Community services were provided by Peninsula Community Health from 2011 but from April 2016 will be taken over by a consortium of Royal Cornwall Hospitals NHS Trust, Cornwall Partnership NHS Foundation Trust and Kernow Health CIC.

In May 2017 there was a backlog of 14,000 people unable to register with an NHS dentist in the county. Waiting times for routine appointments were up to eighteen months.

Cornwall Council confirmed Mears Group as lead strategic partner for the delivery of extra care in Cornwall with a seven year agreement for 750 extra care housing units worth £150 million.

==Healthwatch==
Healthwatch was set up under the Health and Social Care Act 2012 to act as a voice for patients. There is one Healthwatch for Cornwall and a separate Healthwatch for the Isles of Scilly.

==Mental health==
NHS mental health services in the county are largely provided by Cornwall Partnership NHS Foundation Trust. According to the trust between 8 and 12 patients a month have to be sent out of Cornwall, because there is an "inadequate provision" of beds.

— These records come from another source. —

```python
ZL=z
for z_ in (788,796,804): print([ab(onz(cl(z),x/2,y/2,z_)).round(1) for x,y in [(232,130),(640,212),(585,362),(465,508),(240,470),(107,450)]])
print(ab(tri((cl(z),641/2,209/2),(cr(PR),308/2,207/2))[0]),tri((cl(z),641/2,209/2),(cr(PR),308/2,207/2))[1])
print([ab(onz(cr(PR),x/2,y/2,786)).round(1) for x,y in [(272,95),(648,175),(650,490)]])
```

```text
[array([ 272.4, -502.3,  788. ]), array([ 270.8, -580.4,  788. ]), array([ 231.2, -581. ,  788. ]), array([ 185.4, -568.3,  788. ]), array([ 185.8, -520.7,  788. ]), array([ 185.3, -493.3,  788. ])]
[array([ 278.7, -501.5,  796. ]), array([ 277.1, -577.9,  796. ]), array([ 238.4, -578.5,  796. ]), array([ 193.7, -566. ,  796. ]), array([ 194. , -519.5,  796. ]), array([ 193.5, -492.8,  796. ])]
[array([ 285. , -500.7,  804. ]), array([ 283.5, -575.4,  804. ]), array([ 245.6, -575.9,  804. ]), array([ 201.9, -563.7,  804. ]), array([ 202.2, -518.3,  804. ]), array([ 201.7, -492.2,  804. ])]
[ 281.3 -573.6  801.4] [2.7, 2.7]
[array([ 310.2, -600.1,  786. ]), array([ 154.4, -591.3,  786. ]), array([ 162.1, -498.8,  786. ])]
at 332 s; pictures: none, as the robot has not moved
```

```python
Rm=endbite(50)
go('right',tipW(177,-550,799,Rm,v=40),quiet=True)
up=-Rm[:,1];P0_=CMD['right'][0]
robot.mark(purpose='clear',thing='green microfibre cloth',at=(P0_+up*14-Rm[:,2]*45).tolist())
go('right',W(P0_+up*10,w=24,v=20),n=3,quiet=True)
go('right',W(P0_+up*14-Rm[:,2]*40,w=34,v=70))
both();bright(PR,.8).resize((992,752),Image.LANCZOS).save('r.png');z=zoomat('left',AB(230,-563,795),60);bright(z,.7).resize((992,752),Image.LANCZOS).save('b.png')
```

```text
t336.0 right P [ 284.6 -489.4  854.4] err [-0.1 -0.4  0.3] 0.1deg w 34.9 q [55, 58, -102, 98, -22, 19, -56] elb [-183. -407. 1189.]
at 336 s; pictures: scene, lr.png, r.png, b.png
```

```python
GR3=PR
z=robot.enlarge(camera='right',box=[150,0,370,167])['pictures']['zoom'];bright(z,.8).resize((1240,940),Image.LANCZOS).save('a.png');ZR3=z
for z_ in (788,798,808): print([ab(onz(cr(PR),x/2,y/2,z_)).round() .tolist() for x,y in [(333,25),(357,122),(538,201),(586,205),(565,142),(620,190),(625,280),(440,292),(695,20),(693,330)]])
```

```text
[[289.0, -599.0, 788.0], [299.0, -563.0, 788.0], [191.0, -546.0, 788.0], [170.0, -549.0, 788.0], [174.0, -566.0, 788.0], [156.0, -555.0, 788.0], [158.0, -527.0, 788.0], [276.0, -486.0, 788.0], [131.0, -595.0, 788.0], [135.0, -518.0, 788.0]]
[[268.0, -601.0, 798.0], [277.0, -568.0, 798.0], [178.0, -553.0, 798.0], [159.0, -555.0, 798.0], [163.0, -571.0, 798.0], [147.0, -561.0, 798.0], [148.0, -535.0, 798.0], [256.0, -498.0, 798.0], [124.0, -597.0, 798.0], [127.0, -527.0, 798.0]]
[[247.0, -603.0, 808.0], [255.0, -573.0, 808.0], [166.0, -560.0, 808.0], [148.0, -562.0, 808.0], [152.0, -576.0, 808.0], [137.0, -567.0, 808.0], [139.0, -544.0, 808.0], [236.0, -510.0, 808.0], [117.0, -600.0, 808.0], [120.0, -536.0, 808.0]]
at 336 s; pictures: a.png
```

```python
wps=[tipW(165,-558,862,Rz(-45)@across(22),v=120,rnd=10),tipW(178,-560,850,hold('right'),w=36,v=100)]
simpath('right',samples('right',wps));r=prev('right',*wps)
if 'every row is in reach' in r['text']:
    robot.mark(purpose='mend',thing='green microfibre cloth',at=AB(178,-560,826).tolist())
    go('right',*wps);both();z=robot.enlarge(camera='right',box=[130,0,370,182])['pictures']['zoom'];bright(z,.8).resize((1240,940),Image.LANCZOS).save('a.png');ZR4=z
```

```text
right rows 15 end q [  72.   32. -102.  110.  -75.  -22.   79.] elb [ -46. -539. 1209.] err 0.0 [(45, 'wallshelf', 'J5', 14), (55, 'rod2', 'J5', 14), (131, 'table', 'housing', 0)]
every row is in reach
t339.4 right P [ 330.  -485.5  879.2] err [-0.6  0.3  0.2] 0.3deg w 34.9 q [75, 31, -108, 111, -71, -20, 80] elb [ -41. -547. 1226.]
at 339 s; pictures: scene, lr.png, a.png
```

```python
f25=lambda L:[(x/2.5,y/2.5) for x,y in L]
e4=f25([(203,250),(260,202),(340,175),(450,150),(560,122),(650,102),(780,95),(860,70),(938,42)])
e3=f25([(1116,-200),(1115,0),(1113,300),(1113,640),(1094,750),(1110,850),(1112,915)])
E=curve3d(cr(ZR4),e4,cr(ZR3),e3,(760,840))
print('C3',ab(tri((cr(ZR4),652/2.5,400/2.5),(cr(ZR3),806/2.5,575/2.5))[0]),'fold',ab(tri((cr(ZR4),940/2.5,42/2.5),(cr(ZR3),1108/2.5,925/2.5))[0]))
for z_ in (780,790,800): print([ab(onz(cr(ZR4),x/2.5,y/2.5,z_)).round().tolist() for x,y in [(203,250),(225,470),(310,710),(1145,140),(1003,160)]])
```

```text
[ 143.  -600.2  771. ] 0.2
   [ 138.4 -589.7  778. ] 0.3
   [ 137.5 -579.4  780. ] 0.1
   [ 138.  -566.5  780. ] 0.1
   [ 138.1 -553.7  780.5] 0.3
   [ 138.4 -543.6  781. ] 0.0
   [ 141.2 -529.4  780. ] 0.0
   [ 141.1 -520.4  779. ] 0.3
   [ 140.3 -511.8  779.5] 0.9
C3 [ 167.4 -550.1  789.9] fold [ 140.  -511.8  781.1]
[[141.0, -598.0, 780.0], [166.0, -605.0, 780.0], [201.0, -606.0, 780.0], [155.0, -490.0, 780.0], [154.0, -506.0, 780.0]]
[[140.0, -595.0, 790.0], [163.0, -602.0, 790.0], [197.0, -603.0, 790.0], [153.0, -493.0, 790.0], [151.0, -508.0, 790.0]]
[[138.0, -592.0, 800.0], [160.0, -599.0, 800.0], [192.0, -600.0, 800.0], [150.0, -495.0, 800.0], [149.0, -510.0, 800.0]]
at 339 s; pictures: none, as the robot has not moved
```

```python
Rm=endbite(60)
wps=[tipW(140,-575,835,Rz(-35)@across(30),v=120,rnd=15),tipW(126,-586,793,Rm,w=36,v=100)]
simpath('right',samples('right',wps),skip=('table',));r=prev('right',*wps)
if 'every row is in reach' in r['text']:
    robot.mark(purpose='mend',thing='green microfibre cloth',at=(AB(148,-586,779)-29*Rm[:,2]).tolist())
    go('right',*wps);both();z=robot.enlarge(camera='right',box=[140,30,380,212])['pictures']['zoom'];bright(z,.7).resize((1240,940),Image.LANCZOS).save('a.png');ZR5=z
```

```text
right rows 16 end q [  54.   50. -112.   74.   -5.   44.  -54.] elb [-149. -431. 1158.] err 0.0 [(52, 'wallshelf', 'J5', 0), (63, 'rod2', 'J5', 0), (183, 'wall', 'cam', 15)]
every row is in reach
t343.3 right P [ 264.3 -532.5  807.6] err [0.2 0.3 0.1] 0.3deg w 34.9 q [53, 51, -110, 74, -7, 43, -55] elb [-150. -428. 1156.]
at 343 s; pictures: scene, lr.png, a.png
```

==Hospital and acute care==
Royal Cornwall Hospitals NHS Trust provides hospital care in the west of the county. University Hospitals Plymouth NHS Trust serves the east. Specialised services are provided from other trusts outside the area. Cornwall Air Ambulance was the first dedicated helicopter emergency medical service operational in the United Kingdom. The Duchy Hospital in Truro run by Ramsay Health Care UK is the only private hospital in the County. It has 27 in-patient beds.

In May 2015 it was reported that Cornwall Partnership NHS Foundation Trust and Royal Cornwall Hospitals NHS Trust were considering a merger. In March 2022 it was announced, after prolonged and repeated delays, that the merger would not be going ahead.

Cornwall had 134 patients, the second-highest number in England, waiting more than 12 months for treatment in November 2018

Staff at South Western Ambulance Service NHS Foundation Trust reported 29 serious incidents in Cornwall between October and December 2021 during an inspection by the Care Quality Commission. The inspectors reported that exhaustion was leading to “high levels of staff sickness and staff resignations” with high vacancy rates for nursing staff in adult social care services. They also found a “lack of joined up communication across the system has resulted in people facing lengthy delays as they wait for assessment and treatment”. In August 2022 the average waiting time for category 2 calls was “hovering around 200 minutes when the national target response time is 18 minutes. Nearly half of the trust’s community beds were occupied by patients who were medically fit to leave but waiting to be placed in their next care setting.